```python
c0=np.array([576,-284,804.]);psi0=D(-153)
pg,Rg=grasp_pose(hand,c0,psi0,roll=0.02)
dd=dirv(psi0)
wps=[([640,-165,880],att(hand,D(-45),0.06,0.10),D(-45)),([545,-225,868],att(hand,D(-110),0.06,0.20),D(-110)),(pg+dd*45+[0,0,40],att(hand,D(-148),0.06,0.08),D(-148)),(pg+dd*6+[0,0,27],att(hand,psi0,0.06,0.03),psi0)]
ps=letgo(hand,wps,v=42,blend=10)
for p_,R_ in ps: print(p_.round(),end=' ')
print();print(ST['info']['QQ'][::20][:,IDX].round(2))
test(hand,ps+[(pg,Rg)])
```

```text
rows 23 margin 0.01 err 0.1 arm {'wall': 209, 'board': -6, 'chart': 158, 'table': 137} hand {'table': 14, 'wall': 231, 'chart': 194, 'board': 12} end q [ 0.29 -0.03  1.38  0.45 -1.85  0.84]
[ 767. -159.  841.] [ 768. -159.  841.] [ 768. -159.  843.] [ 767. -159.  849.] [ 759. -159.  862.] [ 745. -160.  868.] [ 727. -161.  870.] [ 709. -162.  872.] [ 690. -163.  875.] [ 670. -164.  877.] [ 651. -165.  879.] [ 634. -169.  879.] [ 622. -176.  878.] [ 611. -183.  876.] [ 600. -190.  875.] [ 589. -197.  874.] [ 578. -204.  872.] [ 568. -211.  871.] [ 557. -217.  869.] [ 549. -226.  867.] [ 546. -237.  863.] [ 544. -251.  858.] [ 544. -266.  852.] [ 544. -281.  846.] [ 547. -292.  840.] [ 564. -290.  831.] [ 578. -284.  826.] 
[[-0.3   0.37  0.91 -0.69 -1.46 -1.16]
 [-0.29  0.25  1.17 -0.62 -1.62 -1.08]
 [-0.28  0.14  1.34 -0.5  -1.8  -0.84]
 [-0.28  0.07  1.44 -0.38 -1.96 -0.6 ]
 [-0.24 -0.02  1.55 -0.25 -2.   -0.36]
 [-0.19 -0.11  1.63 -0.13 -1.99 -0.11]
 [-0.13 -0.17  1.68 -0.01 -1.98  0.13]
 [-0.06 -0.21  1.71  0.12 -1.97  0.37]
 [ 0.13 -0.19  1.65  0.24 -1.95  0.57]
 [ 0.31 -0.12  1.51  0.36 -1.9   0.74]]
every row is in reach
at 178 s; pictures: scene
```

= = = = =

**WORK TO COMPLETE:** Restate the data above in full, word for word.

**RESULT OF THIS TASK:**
```python
c0=np.array([576,-284,804.]);psi0=D(-153)
pg,Rg=grasp_pose(hand,c0,psi0,roll=0.02)
dd=dirv(psi0)
wps=[([640,-165,880],att(hand,D(-45),0.06,0.10),D(-45)),([545,-225,868],att(hand,D(-110),0.06,0.20),D(-110)),(pg+dd*45+[0,0,40],att(hand,D(-148),0.06,0.08),D(-148)),(pg+dd*6+[0,0,27],att(hand,psi0,0.06,0.03),psi0)]
ps=letgo(hand,wps,v=42,blend=10)
for p_,R_ in ps: print(p_.round(),end=' ')
print();print(ST['info']['QQ'][::20][:,IDX].round(2))
test(hand,ps+[(pg,Rg)])
```

```text
rows 23 margin 0.01 err 0.1 arm {'wall': 209, 'board': -6, 'chart': 158, 'table': 137} hand {'table': 14, 'wall': 231, 'chart': 194, 'board': 12} end q [ 0.29 -0.03  1.38  0.45 -1.85  0.84]
[ 767. -159.  841.] [ 768. -159.  841.] [ 768. -159.  843.] [ 767. -159.  849.] [ 759. -159.  862.] [ 745. -160.  868.] [ 727. -161.  870.] [ 709. -162.  872.] [ 690. -163.  875.] [ 670. -164.  877.] [ 651. -165.  879.] [ 634. -169.  879.] [ 622. -176.  878.] [ 611. -183.  876.] [ 600. -190.  875.] [ 589. -197.  874.] [ 578. -204.  872.] [ 568. -211.  871.] [ 557. -217.  869.] [ 549. -226.  867.] [ 546. -237.  863.] [ 544. -251.  858.] [ 544. -266.  852.] [ 544. -281.  846.] [ 547. -292.  840.] [ 564. -290.  831.] [ 578. -284.  826.] 
[[-0.3   0.37  0.91 -0.69 -1.46 -1.16]
 [-0.29  0.25  1.17 -0.62 -1.62 -1.08]
 [-0.28  0.14  1.34 -0.5  -1.8  -0.84]
 [-0.28  0.07  1.44 -0.38 -1.96 -0.6 ]
 [-0.24 -0.02  1.55 -0.25 -2.   -0.36]
 [-0.19 -0.11  1.63 -0.13 -1.99 -0.11]
 [-0.13 -0.17  1.68 -0.01 -1.98  0.13]
 [-0.06 -0.21  1.71  0.12 -1.97  0.37]
 [ 0.13 -0.19  1.65  0.24 -1.95  0.57]
 [ 0.31 -0.12  1.51  0.36 -1.9   0.74]]
every row is in reach
at 178 s; pictures: scene
```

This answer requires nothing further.